Despite being made one way or another, people seek out various inventions. There is a human compulsion, perhaps an imperative, to sort one’s world and environment into order, to give structure to the creeping chaos that would otherwise pervade.
A common form this impulse takes is the impulse to categorize what one sees. As I have said before, classification is irresistible and somewhat dissatisfying, the potato chip of observation. It is often a trained reflex that moves faster than awareness. One wishes to “sort” the information one is exposed to before it gets put away or dissolves into electricity. To “sort” first requires dragging it through a field of associations, in hopes it blots up something interesting or becomes snagged on some unexpected piece of detritus that will distinguish it on the way to its seat in memory’s theater, where it is uncarefully filed. All of this happens in an instant. I sometimes wonder if one’s capacity for remembering things is bounded by the limits of one’s experience, and the quantity and quality of other things— signifiers, other details, associations, figures— that one has ingested, that would serve to highlight the novelty and nuance of new information, thereby making it more memorable.

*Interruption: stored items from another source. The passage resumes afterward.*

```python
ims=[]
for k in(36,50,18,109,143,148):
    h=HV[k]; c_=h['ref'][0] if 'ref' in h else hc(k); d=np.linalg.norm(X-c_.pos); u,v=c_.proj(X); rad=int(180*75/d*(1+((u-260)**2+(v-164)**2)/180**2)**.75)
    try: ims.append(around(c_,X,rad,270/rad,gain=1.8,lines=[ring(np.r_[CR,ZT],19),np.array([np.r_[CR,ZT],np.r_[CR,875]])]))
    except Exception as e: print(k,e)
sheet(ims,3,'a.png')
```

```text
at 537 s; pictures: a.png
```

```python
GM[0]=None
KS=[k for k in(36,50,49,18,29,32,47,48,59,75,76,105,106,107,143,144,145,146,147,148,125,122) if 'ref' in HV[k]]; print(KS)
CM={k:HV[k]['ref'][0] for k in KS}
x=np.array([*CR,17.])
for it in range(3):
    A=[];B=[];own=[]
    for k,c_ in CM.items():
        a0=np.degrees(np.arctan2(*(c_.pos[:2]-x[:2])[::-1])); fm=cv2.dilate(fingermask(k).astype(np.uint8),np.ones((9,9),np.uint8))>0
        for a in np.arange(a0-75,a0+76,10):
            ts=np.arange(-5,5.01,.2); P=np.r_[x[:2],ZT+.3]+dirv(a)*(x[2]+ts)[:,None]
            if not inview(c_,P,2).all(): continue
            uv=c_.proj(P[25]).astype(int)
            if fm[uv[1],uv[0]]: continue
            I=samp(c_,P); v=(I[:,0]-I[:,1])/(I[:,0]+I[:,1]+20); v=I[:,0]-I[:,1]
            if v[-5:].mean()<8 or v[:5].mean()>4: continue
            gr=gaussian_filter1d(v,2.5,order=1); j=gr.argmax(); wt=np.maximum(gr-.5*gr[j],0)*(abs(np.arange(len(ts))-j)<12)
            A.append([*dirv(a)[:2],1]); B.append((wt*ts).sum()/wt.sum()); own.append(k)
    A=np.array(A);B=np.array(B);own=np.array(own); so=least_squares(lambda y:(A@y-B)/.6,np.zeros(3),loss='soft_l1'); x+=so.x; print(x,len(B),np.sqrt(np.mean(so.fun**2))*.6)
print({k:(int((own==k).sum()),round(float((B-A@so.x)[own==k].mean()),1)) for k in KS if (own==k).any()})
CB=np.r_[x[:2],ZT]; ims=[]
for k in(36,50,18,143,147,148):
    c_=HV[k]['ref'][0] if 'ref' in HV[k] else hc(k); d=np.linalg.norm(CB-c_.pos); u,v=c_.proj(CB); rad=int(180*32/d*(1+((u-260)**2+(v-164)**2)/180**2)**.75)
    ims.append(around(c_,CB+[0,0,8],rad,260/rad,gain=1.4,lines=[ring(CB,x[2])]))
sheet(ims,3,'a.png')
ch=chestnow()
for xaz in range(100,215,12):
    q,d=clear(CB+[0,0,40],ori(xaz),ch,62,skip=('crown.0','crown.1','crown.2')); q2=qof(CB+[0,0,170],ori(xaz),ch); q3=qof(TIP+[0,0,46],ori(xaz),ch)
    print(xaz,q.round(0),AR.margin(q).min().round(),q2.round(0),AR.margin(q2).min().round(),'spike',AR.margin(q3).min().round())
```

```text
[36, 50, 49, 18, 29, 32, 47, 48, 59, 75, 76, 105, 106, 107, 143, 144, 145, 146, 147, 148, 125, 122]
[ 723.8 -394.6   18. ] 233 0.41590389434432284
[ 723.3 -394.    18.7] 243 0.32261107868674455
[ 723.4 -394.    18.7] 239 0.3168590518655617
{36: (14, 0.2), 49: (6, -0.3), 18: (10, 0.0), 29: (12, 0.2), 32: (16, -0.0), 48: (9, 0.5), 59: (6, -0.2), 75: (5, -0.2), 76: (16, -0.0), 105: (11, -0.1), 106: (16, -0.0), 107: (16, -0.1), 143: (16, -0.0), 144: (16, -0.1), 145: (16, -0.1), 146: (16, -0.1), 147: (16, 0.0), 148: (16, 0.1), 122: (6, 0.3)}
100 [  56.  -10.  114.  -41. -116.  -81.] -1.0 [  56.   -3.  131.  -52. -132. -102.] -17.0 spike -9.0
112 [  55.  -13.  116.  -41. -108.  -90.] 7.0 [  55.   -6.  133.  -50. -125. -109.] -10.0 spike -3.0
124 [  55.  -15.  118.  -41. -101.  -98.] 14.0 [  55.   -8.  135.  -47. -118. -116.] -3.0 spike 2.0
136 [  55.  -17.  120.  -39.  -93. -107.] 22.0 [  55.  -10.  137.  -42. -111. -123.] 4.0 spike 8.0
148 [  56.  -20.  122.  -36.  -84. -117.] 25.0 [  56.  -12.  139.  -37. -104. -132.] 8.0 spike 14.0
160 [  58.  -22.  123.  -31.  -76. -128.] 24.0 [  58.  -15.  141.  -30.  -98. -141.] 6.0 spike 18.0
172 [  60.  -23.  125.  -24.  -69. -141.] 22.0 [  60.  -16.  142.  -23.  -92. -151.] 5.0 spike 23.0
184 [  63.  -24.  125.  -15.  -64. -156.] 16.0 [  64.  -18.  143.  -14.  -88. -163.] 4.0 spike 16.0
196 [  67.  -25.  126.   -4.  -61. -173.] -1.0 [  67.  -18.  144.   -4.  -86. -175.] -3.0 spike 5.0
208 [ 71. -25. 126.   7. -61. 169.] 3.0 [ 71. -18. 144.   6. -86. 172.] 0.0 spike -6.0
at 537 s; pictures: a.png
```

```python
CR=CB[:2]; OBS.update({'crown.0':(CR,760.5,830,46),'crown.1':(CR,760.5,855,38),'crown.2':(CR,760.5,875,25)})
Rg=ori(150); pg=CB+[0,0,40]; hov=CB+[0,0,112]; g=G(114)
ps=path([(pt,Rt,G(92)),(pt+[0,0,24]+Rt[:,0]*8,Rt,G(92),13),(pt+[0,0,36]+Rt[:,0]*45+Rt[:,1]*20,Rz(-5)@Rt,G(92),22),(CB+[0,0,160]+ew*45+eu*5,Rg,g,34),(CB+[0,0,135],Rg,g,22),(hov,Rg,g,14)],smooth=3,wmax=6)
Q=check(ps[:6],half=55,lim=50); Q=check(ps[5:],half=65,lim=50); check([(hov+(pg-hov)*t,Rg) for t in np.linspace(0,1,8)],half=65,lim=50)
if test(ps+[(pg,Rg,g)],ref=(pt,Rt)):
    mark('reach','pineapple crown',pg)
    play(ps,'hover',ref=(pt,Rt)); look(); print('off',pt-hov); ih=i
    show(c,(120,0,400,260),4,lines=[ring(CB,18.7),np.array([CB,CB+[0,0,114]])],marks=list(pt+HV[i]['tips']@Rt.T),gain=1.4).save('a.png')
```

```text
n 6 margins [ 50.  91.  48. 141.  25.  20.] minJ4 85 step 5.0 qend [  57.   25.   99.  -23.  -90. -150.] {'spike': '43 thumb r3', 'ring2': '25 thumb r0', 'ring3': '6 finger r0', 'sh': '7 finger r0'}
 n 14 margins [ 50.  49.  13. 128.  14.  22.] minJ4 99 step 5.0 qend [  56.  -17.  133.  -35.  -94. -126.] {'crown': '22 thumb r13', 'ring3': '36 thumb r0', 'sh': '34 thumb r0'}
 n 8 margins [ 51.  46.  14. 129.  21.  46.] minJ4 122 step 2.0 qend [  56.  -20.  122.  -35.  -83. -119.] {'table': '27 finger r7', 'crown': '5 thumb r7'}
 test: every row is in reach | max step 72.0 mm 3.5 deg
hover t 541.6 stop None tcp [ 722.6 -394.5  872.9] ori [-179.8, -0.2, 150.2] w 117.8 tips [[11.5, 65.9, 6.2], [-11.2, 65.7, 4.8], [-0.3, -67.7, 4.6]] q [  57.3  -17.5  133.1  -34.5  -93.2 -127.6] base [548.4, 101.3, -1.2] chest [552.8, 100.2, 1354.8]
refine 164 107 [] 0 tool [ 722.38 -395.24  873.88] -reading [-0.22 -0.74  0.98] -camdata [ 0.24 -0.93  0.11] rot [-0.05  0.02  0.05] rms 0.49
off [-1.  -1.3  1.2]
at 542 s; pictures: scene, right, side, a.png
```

There is also a habit of rating everything one encounters: passing a quality judgement in the form of a numerical rating, often out of five or ten. An extremely common method often used for communicating about one’s experiences and reality is to indicate the degree of positive or negative one feels about those experiences in a quantified manner.
The word “love” only took on its current valence of meaning toward the early Renaissance. In the Bible, the Latin word caritas is translated as “love”; caritas, meaning “ostliness; esteem, affection,” comes from carus "dear, valued" (from the PIE root *ka- "to like, desire"). This Christian sense of love is linked to acts and deeds one performs without regard to how one feels about the matter or the individual in question. “Love” in the sense of a strong positive feeling toward another as we think of it today was considered an affliction to be cured in early times; indeed, was not understood to be a positive feeling caused by the object of another until much later. More modern valences of “love” interpret it as a positive subjective feeling one might experience around another, and while confused with friendship, betimes is also self-oriented and solipsistic as well.
“Desire” comes through Old French from the Latin desiderare, meaning “to long for, wish for; demand, expect,” as the phrase de sidere, “from the stars,” from sidus (genitive sideris) "heavenly body, star, constellation”; the original sense of the phrase being something like “await what the stars will bring.” “Consider” comes through the same Old French route, from the Latin considerare, “to look at closely, observe,” probably literally "to observe the stars," from con (“with, together”) + sidus (“heavenly body, star, constellation”). One might understand desire as awaiting to be brought something from elsewhere, where caritas is more of a going-forth, an action of self that considers the other first.